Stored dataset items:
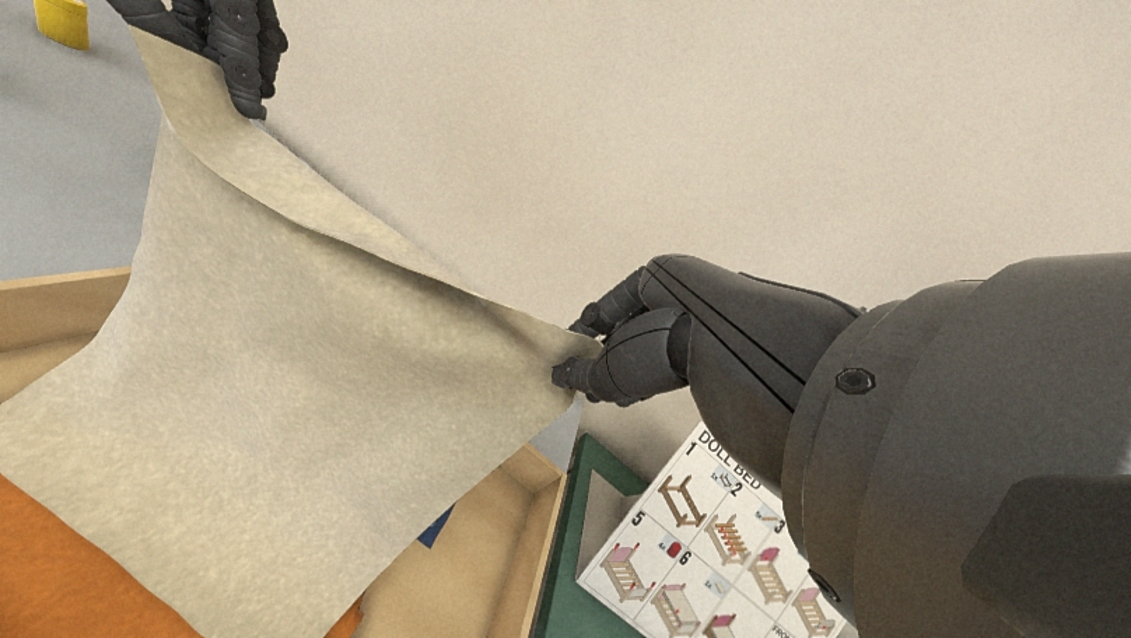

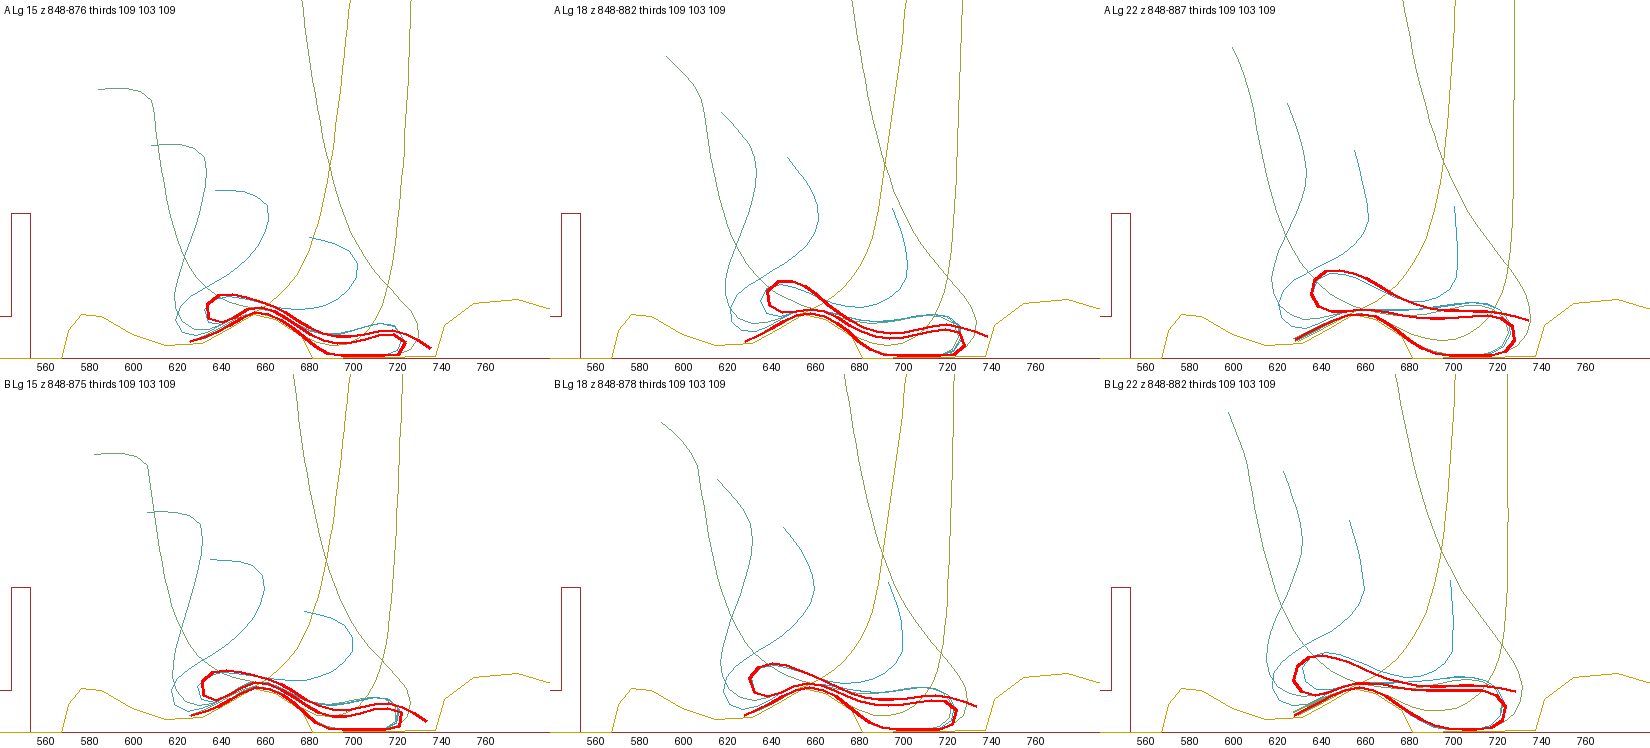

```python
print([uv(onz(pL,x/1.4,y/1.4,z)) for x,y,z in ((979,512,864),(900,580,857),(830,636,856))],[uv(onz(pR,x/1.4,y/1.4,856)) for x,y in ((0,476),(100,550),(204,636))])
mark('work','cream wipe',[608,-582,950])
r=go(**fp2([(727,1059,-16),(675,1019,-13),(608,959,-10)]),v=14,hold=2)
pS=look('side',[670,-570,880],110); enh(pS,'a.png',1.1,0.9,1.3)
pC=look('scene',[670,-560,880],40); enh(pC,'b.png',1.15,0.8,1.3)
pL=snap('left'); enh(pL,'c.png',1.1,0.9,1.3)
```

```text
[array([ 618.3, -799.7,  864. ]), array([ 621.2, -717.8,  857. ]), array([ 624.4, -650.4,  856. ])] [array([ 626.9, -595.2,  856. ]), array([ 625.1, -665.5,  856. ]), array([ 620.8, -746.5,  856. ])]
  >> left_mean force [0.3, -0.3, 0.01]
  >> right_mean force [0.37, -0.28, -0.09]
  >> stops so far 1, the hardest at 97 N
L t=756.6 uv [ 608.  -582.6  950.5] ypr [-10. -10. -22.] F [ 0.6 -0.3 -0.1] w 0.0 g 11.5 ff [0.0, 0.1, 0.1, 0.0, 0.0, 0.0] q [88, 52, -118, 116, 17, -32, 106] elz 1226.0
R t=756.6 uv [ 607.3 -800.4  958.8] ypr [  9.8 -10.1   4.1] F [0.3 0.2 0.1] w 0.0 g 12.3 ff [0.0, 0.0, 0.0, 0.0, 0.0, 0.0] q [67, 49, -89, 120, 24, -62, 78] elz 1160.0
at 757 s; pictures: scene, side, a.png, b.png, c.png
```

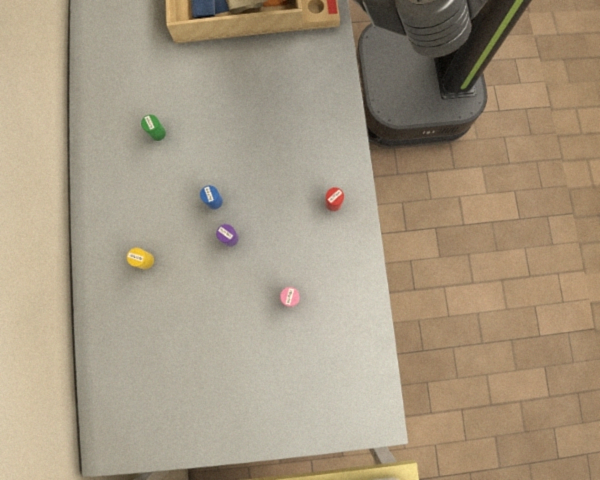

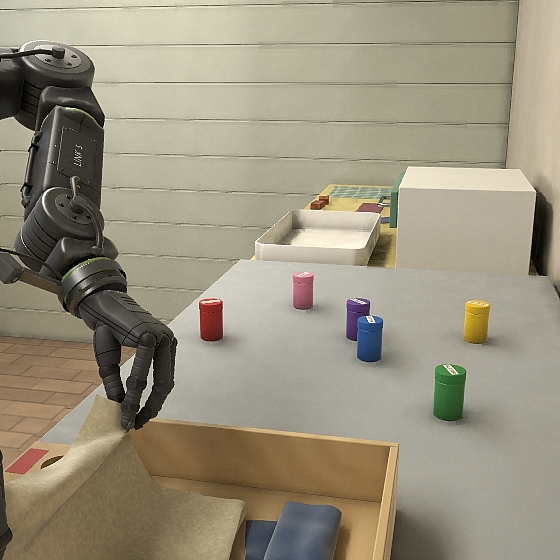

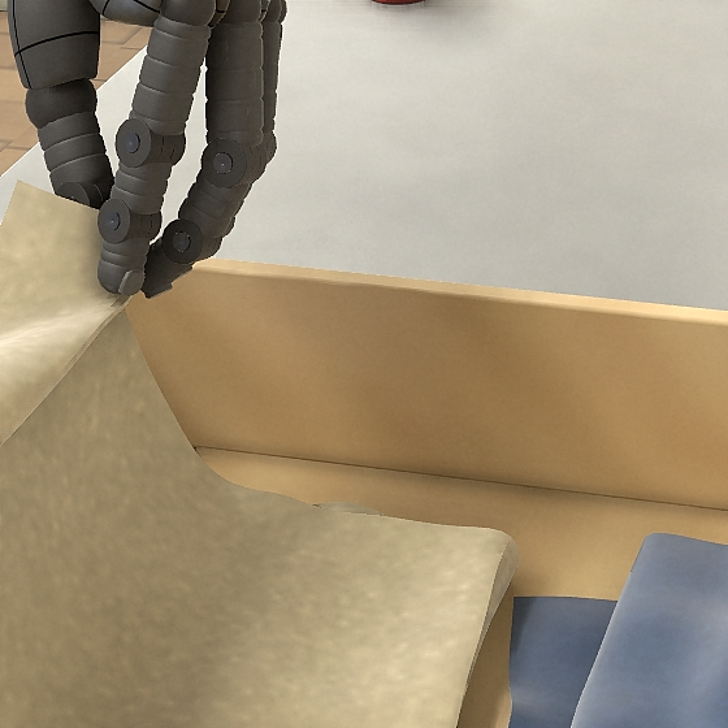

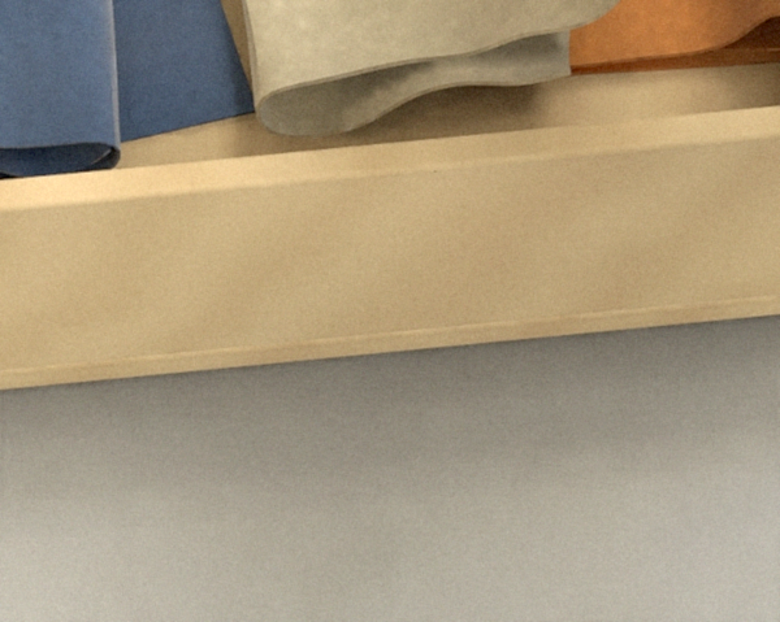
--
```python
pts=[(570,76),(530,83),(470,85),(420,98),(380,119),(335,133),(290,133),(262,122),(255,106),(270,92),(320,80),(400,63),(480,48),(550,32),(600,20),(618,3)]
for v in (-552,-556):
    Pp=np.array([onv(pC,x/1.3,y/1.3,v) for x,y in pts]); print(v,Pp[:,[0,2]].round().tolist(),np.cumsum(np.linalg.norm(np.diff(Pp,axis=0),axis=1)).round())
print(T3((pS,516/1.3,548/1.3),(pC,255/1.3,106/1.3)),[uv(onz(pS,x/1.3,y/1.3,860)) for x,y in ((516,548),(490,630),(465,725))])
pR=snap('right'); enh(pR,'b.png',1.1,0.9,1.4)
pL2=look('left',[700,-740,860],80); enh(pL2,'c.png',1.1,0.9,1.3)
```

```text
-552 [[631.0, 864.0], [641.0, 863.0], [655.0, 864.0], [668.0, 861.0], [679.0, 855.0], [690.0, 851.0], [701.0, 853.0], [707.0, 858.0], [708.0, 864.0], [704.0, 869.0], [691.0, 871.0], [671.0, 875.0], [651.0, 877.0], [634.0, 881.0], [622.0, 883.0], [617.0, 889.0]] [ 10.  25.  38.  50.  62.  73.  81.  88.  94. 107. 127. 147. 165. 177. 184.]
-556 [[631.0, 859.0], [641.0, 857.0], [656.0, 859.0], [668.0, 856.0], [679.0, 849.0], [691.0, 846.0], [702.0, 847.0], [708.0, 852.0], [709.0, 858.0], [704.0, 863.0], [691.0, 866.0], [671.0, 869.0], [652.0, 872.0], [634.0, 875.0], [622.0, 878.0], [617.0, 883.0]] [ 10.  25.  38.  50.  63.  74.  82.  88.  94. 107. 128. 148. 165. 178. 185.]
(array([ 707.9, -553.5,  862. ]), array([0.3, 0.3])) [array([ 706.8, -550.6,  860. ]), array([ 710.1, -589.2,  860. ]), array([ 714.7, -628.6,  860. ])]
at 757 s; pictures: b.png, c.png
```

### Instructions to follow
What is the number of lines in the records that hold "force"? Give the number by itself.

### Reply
2